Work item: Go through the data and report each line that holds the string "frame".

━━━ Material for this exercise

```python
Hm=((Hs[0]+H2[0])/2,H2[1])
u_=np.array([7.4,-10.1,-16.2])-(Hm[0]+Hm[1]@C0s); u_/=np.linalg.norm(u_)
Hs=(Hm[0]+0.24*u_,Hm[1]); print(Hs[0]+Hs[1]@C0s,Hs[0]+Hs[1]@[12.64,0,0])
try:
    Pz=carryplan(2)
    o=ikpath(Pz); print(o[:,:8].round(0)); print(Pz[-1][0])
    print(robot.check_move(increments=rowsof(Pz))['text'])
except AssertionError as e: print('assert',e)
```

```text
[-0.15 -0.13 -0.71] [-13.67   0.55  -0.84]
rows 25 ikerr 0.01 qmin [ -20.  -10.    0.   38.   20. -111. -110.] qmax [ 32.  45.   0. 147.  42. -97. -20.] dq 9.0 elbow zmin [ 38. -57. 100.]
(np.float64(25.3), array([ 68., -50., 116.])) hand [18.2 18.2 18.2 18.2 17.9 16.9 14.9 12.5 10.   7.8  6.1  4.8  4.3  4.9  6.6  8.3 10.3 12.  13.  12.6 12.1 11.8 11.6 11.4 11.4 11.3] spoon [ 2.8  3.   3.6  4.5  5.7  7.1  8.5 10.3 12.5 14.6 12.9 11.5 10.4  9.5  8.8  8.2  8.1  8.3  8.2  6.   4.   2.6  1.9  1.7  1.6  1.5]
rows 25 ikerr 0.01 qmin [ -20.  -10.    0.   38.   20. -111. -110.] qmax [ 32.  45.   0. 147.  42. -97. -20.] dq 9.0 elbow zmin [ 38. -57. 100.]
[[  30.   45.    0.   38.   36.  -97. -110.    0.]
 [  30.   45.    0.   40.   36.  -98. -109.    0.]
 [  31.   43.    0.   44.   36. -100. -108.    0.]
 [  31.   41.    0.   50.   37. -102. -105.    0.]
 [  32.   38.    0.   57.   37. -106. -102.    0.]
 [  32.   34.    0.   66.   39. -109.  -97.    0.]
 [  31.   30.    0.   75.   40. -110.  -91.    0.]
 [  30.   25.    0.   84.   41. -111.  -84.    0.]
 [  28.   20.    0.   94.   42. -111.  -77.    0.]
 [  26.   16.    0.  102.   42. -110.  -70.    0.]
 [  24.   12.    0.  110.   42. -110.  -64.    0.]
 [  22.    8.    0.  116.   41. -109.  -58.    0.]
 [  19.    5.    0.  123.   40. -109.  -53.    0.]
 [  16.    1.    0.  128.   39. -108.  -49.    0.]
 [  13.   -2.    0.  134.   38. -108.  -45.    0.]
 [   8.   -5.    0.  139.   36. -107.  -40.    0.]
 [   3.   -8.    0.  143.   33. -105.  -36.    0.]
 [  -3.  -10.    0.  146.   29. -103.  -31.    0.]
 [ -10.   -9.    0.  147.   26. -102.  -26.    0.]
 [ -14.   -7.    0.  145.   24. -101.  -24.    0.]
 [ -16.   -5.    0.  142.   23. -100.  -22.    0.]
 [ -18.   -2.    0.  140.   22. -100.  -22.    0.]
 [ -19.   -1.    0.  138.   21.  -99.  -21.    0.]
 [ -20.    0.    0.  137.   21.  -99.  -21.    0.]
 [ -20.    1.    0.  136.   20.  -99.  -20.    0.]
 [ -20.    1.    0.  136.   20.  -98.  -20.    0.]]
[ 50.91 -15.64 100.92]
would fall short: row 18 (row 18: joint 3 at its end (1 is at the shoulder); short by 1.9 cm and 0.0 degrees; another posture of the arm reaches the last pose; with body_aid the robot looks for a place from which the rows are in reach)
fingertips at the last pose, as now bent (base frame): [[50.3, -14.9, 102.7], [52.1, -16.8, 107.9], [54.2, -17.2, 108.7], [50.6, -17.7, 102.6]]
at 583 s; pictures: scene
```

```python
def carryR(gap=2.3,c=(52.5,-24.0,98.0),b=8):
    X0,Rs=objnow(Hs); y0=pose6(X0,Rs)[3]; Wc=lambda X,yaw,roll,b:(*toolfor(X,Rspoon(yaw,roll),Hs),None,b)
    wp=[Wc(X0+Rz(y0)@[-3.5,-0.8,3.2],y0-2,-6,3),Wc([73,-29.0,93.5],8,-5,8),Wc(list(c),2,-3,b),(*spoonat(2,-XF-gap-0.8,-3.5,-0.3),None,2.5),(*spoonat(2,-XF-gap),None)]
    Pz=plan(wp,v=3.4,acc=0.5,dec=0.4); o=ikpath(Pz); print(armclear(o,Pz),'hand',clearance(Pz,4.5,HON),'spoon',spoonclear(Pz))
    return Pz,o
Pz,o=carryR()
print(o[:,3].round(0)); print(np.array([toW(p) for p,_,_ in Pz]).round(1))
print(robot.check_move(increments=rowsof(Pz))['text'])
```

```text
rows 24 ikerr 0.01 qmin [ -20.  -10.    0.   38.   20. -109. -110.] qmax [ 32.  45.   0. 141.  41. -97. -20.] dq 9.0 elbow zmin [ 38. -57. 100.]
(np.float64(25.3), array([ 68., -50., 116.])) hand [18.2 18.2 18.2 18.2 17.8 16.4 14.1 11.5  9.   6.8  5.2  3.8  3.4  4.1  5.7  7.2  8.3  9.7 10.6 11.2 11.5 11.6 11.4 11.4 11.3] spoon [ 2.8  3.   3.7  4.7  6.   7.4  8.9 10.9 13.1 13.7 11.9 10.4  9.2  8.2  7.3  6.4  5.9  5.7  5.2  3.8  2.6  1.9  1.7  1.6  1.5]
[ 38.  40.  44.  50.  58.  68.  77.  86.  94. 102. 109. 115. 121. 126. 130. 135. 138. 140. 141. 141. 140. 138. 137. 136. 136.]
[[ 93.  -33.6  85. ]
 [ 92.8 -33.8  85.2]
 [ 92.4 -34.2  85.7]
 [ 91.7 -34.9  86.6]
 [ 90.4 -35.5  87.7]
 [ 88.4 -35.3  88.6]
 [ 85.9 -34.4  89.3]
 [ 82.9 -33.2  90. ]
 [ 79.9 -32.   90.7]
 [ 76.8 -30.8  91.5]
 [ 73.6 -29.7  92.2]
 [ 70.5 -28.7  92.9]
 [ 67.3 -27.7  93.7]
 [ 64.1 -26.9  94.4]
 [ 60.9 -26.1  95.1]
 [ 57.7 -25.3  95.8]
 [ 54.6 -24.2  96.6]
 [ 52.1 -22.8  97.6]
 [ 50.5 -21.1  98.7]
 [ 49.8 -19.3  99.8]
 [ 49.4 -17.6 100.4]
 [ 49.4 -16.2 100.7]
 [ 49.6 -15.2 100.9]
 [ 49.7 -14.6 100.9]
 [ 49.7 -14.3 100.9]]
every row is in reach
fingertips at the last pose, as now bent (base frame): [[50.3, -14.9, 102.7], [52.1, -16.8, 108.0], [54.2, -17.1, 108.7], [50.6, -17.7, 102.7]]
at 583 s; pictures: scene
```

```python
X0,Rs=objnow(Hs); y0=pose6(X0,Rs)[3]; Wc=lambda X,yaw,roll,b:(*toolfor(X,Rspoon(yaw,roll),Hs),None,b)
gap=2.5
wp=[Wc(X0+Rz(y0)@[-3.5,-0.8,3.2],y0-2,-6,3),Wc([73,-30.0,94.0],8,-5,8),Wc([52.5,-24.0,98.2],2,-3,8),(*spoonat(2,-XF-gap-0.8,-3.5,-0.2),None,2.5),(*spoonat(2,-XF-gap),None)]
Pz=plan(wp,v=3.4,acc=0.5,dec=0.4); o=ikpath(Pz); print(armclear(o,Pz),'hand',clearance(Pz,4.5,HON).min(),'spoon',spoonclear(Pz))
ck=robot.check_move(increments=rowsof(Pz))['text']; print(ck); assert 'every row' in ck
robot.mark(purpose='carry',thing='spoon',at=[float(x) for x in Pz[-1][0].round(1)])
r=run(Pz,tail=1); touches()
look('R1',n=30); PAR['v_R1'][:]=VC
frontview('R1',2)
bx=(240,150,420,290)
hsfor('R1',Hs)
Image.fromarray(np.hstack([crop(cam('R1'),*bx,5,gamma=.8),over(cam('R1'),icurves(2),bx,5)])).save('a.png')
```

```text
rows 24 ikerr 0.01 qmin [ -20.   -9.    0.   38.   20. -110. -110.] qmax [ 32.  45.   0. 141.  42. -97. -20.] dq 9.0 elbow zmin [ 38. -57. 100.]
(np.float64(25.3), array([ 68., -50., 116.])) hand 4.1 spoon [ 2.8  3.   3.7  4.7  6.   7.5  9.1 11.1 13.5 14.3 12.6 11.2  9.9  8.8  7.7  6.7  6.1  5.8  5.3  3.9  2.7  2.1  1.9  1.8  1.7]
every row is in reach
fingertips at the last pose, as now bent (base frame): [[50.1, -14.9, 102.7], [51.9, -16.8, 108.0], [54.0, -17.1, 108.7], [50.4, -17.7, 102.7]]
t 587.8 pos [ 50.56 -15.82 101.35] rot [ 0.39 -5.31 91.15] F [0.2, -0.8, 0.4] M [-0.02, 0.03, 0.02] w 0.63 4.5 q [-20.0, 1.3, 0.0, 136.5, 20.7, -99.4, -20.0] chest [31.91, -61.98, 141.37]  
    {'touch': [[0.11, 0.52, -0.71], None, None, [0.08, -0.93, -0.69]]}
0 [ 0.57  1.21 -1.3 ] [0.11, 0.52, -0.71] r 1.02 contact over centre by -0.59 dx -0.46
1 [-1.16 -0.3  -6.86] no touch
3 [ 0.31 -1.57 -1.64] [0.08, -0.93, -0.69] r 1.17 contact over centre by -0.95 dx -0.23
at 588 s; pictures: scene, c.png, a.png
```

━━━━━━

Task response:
fingertips at the last pose, as now bent (base frame): [[50.3, -14.9, 102.7], [52.1, -16.8, 107.9], [54.2, -17.2, 108.7], [50.6, -17.7, 102.6]]
fingertips at the last pose, as now bent (base frame): [[50.3, -14.9, 102.7], [52.1, -16.8, 108.0], [54.2, -17.1, 108.7], [50.6, -17.7, 102.7]]
fingertips at the last pose, as now bent (base frame): [[50.1, -14.9, 102.7], [51.9, -16.8, 108.0], [54.0, -17.1, 108.7], [50.4, -17.7, 102.7]]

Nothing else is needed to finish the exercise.